There's much more to Taleb's view of the world than that. He is reluctant to talk about matters of human nature, ethics or any of the traditional concerns of philosophy because he says he hasn't read enough. But, when pressed, he comes alive.

"You have to worry about things you can do something about. I worry about people not being there and I want to make them aware." We should be mistrustful of knowledge. It is bad for us. Give a bookie 10 pieces of information about a race and he'll pick his horses. Give him 50 and his picks will be no better, but he will, fatally, be more confident.

We should be ecologically conservative – global warming may or may not be happening but why pollute the planet? – and probablistically conservative. The latter, however, has its limits. Nobody, not even Taleb, can live the sceptical life all the time – "It's an art, it's hard work." So he doesn't worry about crossing the road and doesn't lock his front door – "I can't start getting paranoid about that stuff." His wife locks it, however.

He believes in aristocratic – though not, he insists, elitist – values: elegance of manner and mind, grace under pressure, which is why you must shave before being executed. He believes in the Mediterranean way of talking and listening. One piece of advice he gives everybody is: go to lots of parties and listen, you might learn something by exposing yourself to black swans.

I ask him what he thinks are the primary human virtues, and eventually he comes up with magnanimity – punish your enemies but don't bear grudges; compassion – fairness always trumps efficiency; courage – very few people have this; and tenacity – tinker until it works for you.

"Let's be human the way we are human. Homo sum – I am a man. Don't accept any Olympian view of man and you will do better in society."

Above all, accept randomness. Accept that the world is opaque, majestically unknown and unknowable. From its depths emerge the black swans that can destroy us or make us free. Right now they're killing us, so remember to shave. But we can tinker our way out of it. It's what we do best. Listen to Taleb, an ancient figure, one of the great Mediterranean minds, when he says: "You find peace by coming to terms with what you don't know." Oh, and watch those carbs

Taleb's top life tips

1 Scepticism is effortful and costly. It is better to be sceptical about matters of large consequences, and be imperfect, foolish and human in the small and the aesthetic.
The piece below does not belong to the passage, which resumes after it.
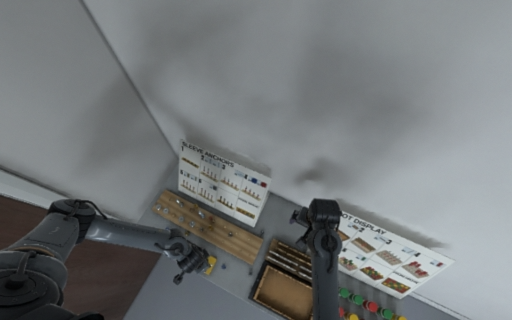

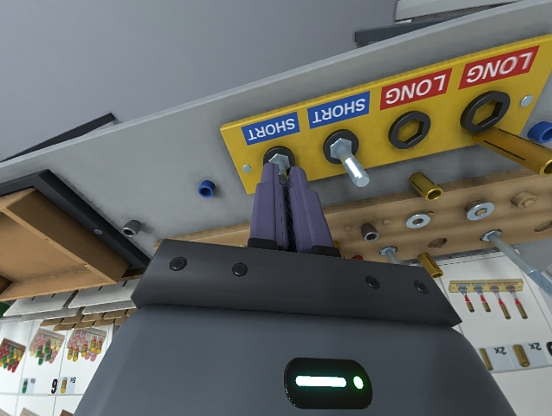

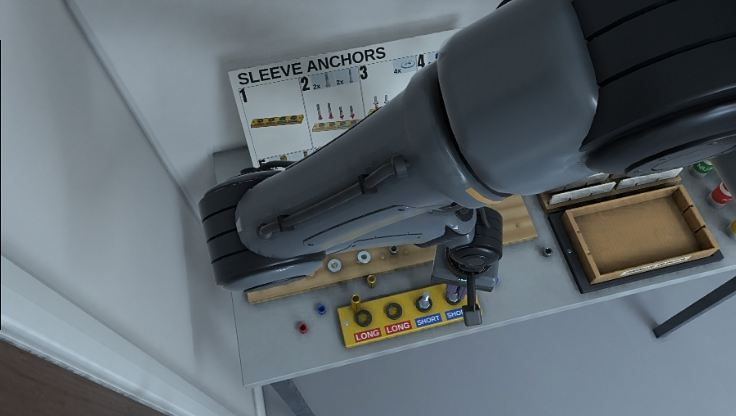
2 Go to parties. You can't even start to know what you may find on the envelope of serendipity. If you suffer from agoraphobia, send colleagues.
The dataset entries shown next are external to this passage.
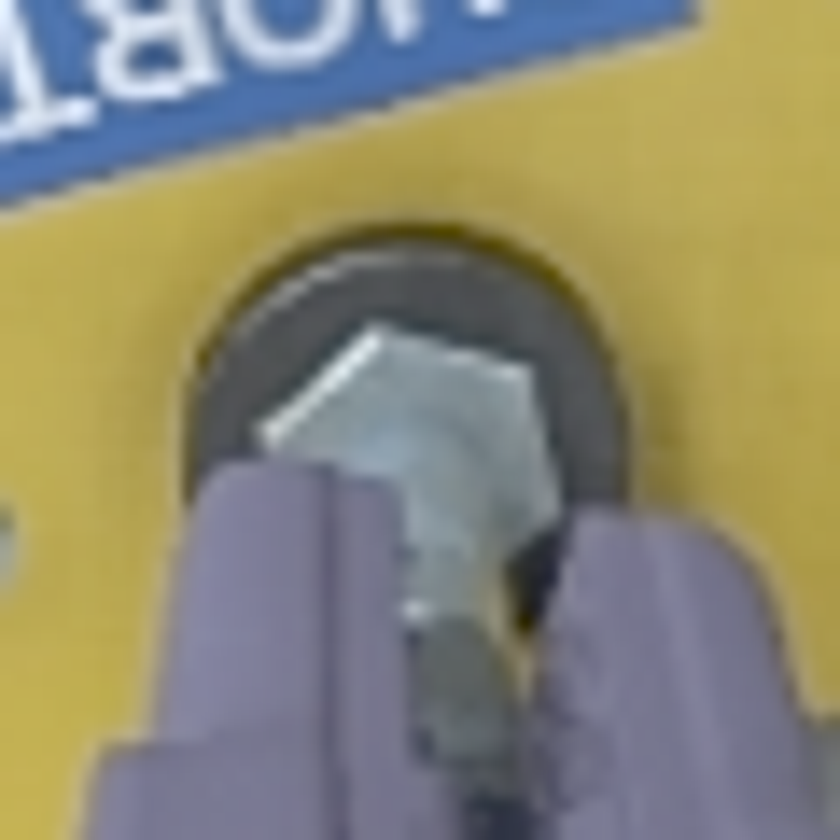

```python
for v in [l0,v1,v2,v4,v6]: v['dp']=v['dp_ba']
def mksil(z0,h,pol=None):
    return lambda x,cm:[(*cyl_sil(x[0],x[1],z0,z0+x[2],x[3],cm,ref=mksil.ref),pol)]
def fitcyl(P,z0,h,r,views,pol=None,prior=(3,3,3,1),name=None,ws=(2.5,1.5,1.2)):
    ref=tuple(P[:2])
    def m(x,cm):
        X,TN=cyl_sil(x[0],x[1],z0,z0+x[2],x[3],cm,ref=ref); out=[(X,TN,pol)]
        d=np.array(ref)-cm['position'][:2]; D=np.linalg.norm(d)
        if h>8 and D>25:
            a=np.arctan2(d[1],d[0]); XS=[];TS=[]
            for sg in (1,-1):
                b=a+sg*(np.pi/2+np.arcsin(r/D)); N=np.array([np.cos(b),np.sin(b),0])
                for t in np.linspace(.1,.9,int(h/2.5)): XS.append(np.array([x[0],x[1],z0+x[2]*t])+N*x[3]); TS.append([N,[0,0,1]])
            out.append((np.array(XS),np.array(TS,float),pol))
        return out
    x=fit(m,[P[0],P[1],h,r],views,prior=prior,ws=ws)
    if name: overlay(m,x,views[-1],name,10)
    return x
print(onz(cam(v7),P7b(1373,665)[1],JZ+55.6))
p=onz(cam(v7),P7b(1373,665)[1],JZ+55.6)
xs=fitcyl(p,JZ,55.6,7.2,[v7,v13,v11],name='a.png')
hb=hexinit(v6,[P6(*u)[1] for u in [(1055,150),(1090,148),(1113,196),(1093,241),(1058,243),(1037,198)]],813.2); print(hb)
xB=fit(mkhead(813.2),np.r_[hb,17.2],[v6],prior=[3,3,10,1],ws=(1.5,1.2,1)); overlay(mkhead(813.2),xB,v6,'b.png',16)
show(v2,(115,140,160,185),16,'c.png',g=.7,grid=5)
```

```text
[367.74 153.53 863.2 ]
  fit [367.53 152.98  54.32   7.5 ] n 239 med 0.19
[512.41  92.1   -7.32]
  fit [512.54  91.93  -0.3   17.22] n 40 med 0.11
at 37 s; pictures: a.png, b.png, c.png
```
3 It's not a good idea to take a forecast from someone wearing a tie. If possible, tease people who take themselves and their knowledge too seriously.

4 Wear your best for your execution and stand dignified. Your last recourse against randomness is how you act — if you can't control outcomes, you can control the elegance of your behaviour. You will always have the last word.

5 Don't disturb complicated systems that have been around for a very long time. We don't understand their logic. Don't pollute the planet. Leave it the way we found it, regardless of scientific 'evidence'.

6 Learn to fail with pride — and do so fast and cleanly. Maximise trial and error — by mastering the error part.

7 Avoid losers. If you hear someone use the words 'impossible', 'never', 'too difficult' too often, drop him or her from your social network. Never take 'no' for an answer (conversely, take most 'yeses' as 'most probably').

8 Don't read newspapers for the news (just for the gossip and, of course, profiles of authors). The best filter to know if the news matters is if you hear it in cafes, restaurants... or (again) parties.

9 Hard work will get you a professorship or a BMW. You need both work and luck for a Booker, a Nobel or a private jet.

10 Answer e-mails from junior people before more senior ones. Junior people have further to go and tend to remember who slighted them.